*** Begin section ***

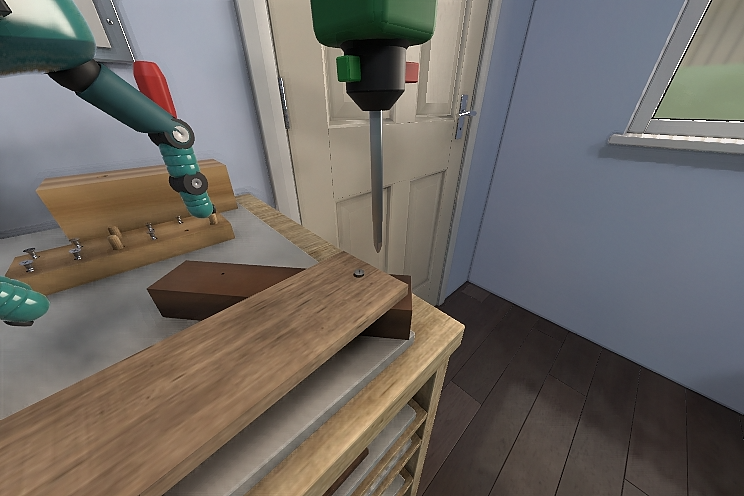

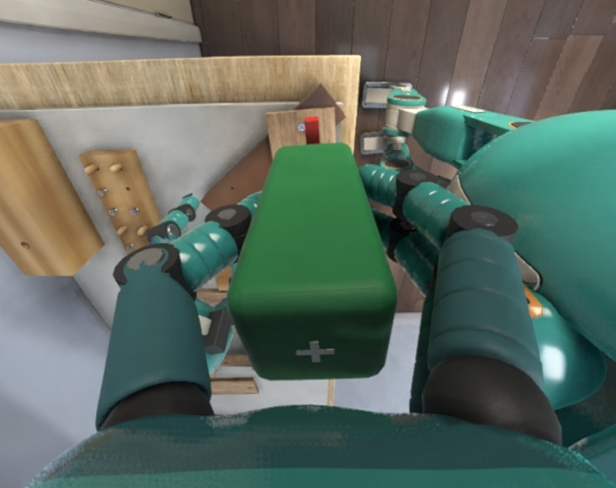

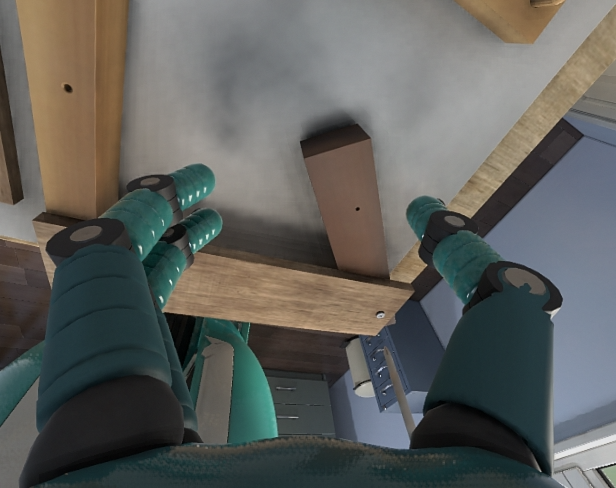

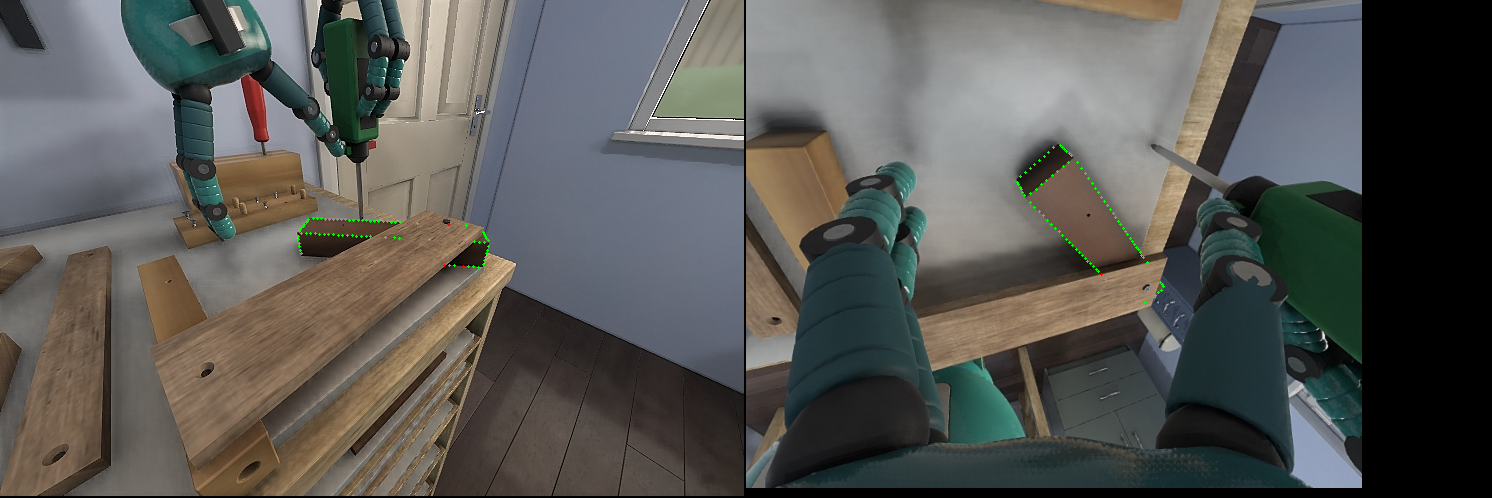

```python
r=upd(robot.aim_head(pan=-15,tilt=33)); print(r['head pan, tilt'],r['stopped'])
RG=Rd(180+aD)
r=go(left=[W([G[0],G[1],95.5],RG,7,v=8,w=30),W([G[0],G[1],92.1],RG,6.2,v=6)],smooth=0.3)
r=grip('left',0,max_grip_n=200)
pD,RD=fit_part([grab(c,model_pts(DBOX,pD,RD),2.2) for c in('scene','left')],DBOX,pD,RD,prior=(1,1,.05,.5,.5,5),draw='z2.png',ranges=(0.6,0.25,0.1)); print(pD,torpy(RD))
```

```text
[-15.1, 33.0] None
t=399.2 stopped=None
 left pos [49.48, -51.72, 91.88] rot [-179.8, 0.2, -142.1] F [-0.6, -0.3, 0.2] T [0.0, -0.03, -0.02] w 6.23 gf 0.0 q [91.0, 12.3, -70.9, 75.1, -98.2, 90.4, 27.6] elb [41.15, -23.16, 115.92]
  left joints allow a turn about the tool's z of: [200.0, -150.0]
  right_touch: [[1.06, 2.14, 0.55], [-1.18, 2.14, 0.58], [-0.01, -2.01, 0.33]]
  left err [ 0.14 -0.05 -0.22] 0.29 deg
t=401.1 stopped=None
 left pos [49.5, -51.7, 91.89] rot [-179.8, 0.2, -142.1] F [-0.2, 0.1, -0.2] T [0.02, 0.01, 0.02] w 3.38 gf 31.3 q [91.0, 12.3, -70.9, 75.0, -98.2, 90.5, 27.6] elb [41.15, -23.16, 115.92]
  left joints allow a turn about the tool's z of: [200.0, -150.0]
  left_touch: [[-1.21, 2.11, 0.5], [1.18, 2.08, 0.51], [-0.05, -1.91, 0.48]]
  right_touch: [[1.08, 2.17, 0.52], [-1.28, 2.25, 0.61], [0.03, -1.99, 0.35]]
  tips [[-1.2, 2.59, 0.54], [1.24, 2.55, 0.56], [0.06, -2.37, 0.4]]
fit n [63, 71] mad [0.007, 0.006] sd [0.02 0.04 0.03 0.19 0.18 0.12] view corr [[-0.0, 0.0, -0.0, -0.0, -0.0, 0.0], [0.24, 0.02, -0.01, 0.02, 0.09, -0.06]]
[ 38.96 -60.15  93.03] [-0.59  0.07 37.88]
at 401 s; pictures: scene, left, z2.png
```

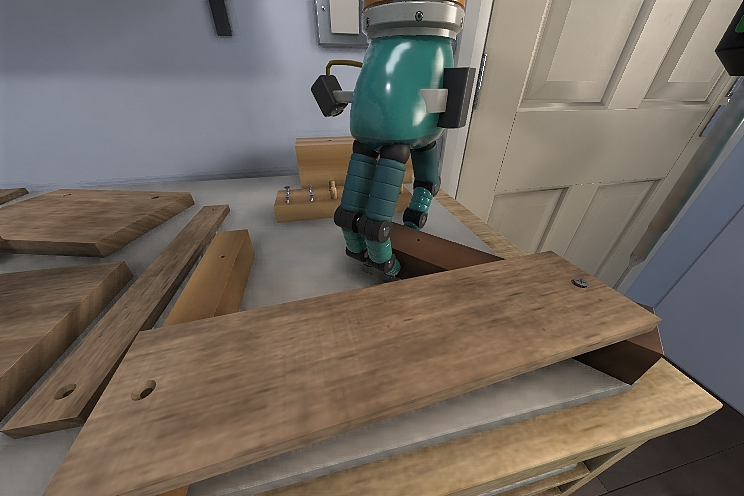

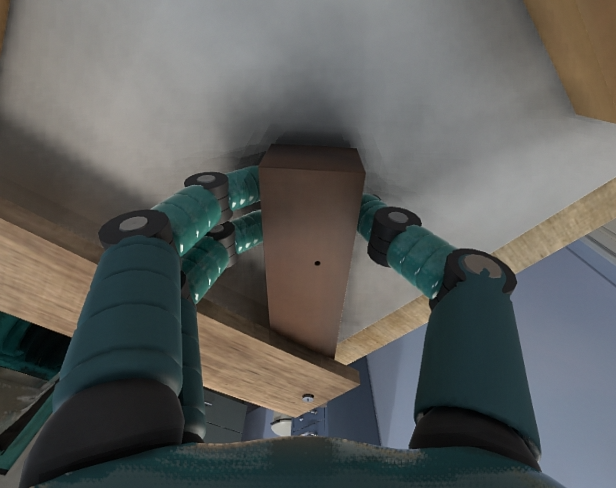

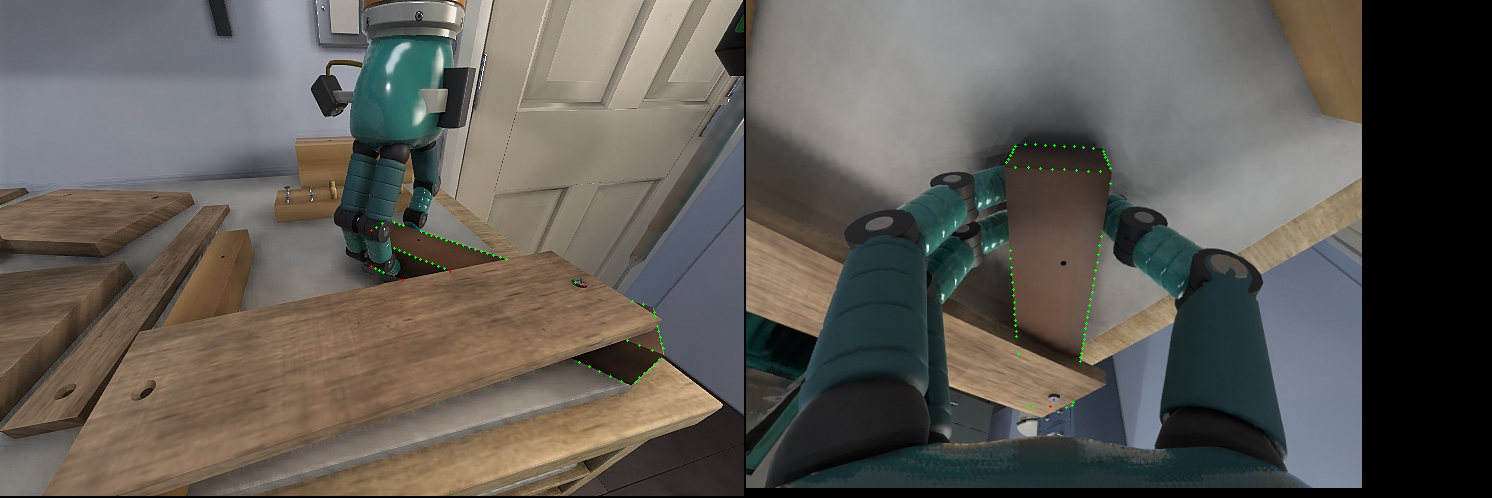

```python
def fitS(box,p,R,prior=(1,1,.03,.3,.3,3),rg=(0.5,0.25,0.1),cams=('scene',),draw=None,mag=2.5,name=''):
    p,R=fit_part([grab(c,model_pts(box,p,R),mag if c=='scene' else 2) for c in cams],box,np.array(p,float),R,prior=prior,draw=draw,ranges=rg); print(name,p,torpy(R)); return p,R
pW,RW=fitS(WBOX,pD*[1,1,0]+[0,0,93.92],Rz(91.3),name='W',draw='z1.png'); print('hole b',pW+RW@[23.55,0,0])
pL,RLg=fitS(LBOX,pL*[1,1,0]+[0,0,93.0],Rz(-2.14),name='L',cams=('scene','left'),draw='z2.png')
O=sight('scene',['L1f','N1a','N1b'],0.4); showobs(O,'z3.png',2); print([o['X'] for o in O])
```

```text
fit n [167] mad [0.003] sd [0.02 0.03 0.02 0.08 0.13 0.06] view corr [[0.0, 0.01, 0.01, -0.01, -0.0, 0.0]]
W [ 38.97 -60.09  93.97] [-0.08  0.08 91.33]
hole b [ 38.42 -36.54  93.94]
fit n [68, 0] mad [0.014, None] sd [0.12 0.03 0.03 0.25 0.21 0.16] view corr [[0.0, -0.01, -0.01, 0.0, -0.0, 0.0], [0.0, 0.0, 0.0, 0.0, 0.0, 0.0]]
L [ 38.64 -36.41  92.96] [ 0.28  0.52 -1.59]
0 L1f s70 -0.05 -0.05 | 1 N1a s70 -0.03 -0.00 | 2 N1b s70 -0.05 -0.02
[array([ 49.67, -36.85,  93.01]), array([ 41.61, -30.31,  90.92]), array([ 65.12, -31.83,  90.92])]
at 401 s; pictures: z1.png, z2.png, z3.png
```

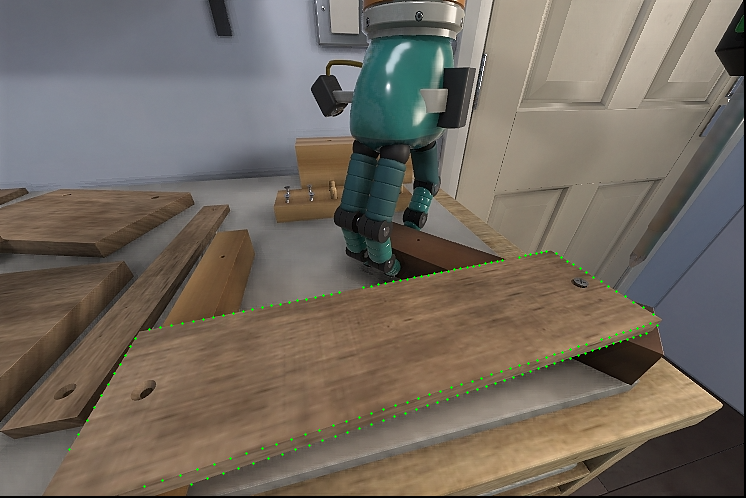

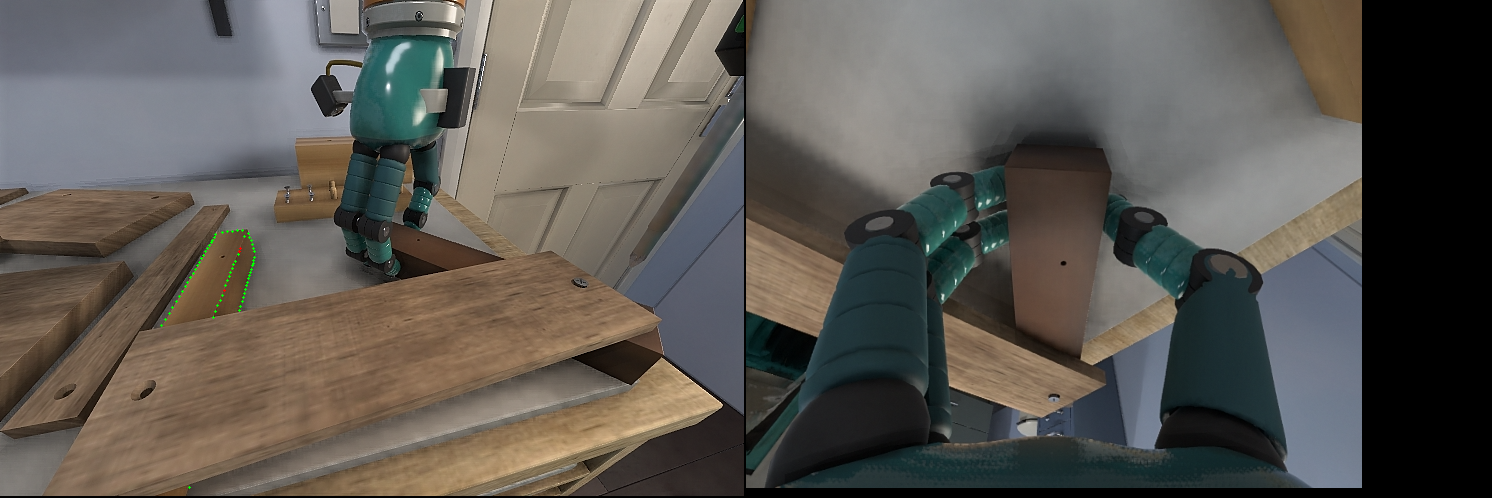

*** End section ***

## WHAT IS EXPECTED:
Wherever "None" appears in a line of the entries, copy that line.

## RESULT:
[-15.1, 33.0] None
t=399.2 stopped=None
t=401.1 stopped=None
def fitS(box,p,R,prior=(1,1,.03,.3,.3,3),rg=(0.5,0.25,0.1),cams=('scene',),draw=None,mag=2.5,name=''):
fit n [68, 0] mad [0.014, None] sd [0.12 0.03 0.03 0.25 0.21 0.16] view corr [[0.0, -0.01, -0.01, 0.0, -0.0, 0.0], [0.0, 0.0, 0.0, 0.0, 0.0, 0.0]]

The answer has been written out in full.